The two biggest military threats to the Uld is Dindavara to the North and the Empire to the East. Against Dindavara, the premier military power of Heluso, the Uld rely on layers of fortresses packed with the most advanced weapons and devices the Uld can think up. This may actually work, as the border between Dindavara and Uldholm is hilly, mountainous, and the few large passes are easily guarded.
Sadly, this is not going to work against the Empire. On the Imperial border there is nothing but rolling fields, and the Empire are masters of siege warfare. The Ulds only home that their sorcery and merit-based military will be able to stand against the Empire, if they ever invade again.
Seeking to expand their territories the Uld have started a slow colonization of the Truil Wastes, seeing the nomadic tribes as easy pickings. Which is both true, and false. The much smaller bands of the Truil cannot stand up to an organized Uld army, but an organized Uld army doesn’t have a hope of actually catching Truils in an open batte. Instead the general strategy is for their armies to march into an area, build some fortified homesteads, and then be completely ineffective at actually holding the border as Truil bands wander freeling in “conquered” territory.
Next time: The Player’s Chapter
The Uldholm CommentariesOriginal SA post
The Uldholm Commentaries
I feel I haven't been doing this game justice, partly that's because we haven't gotten to the really neat and fun mechanics, but I feel like I've shortsheeted the lore. So, consider this an addendum to the last post about Uldholm where I share more of my thoughts and feelings about that bit of the setting.
One thing I love is how they book will throw terms at you and they won't explain them yet, or never explain them. The world is explicitly built with large holes in the lore for GMs to fill in as they please, and what is there is just to spark some inspiration.
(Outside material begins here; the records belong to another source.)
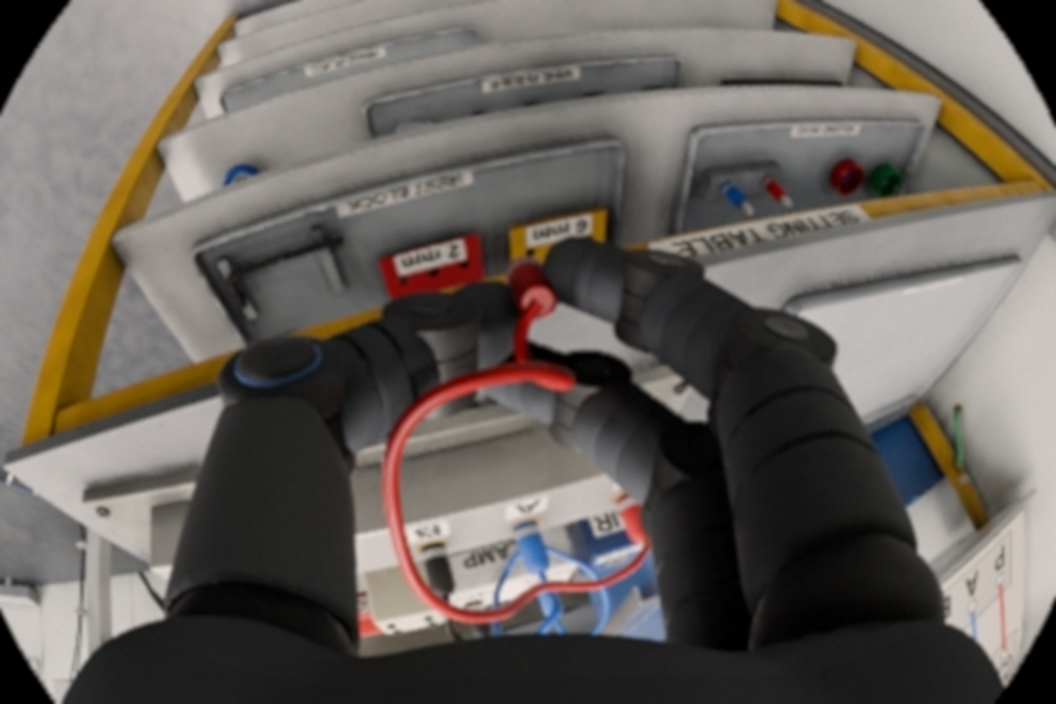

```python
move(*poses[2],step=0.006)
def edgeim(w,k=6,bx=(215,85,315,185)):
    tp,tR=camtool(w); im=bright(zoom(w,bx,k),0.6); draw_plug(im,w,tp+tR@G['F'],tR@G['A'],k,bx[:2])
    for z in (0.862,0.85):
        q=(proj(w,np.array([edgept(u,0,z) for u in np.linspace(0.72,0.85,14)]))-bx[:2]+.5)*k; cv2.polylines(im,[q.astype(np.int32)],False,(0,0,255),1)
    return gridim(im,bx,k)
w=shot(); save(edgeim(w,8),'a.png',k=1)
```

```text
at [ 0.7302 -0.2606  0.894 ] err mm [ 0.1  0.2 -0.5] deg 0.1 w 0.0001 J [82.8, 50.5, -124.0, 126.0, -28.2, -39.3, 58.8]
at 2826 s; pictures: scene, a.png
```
First off, look at that fucking map! Now, as a navigational aid it is barely adequate, but as a map to give your party, it's fucking amazing. Just in this map we have the concepts of:
- Talking Frogs! But it's important you never listen to what they say. Why? Do they speak misleading prophecies? Give really bad advice? Just flat lie about everything? Maybe they're giant vicious monsters and if you ignore them they attack, so you have to engage them in polite conversation but they're so vapid and dumb they just say useless drivel?
- A fucking LIVING LAKE. Is it some sort of magic water-elemental? is the area Demon-Possessed? Maybe the lake is actually a giant ameoba-like creature. Is it sentient? can it talk? What sort of things live on a living lake? Or in it?
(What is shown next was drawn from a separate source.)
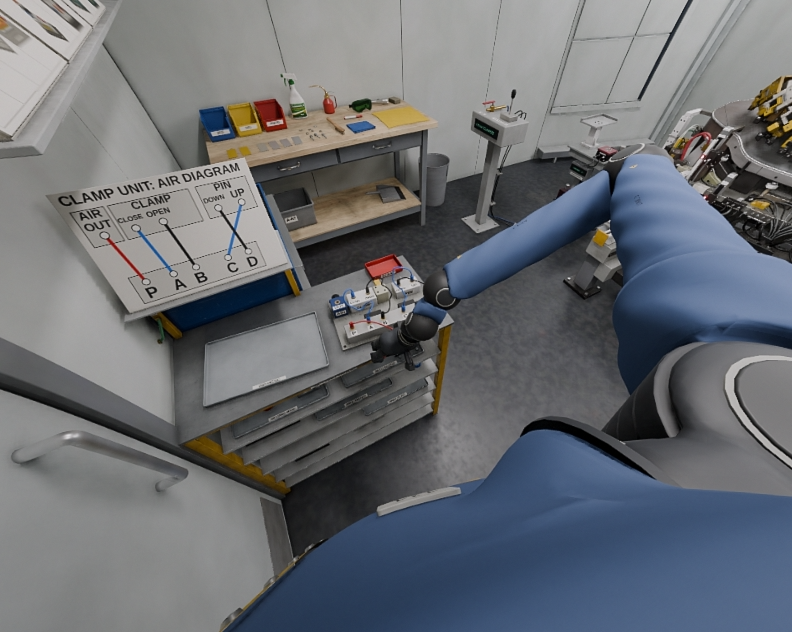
- Ruled by Changeling Boy. It's important to note, this is literally the only mention of Changelings in the entire book. They never tell you what a changeling IS, so, what does that mean? And isn't Uldholm a pseudo-democracy? Why is that mountainous area ruled by a Changeling? What even IS a changeling?
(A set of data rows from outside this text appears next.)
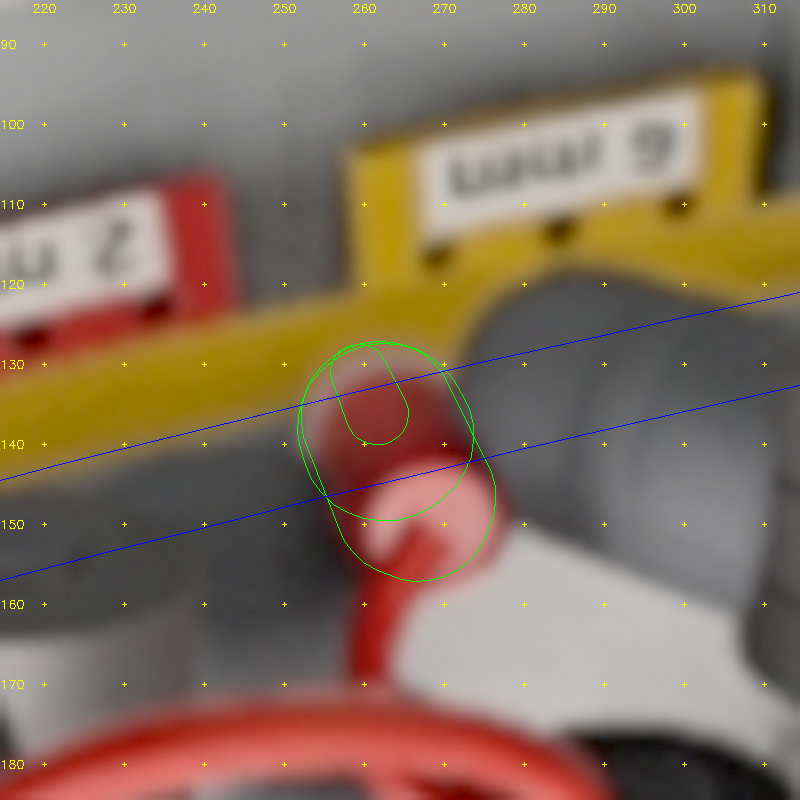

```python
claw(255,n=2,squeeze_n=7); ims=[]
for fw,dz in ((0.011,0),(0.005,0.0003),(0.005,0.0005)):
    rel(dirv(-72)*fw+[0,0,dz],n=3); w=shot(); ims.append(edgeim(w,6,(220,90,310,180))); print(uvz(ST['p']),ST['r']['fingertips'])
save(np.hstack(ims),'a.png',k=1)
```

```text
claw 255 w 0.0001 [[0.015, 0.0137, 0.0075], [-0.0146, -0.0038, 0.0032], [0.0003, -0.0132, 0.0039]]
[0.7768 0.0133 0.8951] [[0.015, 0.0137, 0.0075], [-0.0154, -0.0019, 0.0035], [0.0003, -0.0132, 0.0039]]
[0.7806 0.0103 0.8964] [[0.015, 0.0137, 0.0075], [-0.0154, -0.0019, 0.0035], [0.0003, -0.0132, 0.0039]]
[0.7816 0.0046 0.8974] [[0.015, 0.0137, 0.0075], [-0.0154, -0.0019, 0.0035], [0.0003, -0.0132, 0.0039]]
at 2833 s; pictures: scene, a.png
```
Plus all those little other notes that hint at bandit strongholds, greedy merchant cities, a place of proposals you cannot refuse and other such fun events. Every setting bit will get a map like this, and they're great.
Now as to Uldholm itself: This really does feel like the PC Starting Area, which is actually very nice. It's set up to be the perfect place for a good Rags to Riches story, the Guilds give neat definite character concepts, an easy-to-understand political system ripe for player manipulation and interferance. Want a war story? Uldholm borders two expansionist military powers and has a lack of dedicated top-flight soldierguys. Or, you could be in charge of one of the frontier towns out in the Truil Wastes. Uld has a definite police-system in the Soldier's Guild so it fits right in for playing a Night's Watch-esque fantasy Police Procedural. Uldholm is also home to two schools of magic that are actual... schools. Most magic in this game is... very unusual, but both the Stormtongues and Flame Dancers run actual dedicated academies of magic, and all the fun that comes from having two possibly rival magical tradeschools in your nation.
Uldholm is essentially built to be a nice fairly easy to understand place for PC's to start out in which is literally designed to reward and allow the sort of independent daredevil actions PCs love to do, and while the lands themselves are not crazy, Uldholm is essentially climatewise central European, temperate and never hitting serious extremes at any particular time of the year, it is next to some very interested and fun places. That Lightless Jungle will be explained later, but it's exactly the sort of hideous death-trap place full of potential riches beyond belief that PCs fucking flock to like moths to a golden spike encrusted light.
Oh, and a note about Uldholm: The Uld are explicitly black. Like, African-featured, very dark skinned, with tones describes as "earth colored". Just changing that, making the Uld black can suddenly change completely what images go through your head, yeah?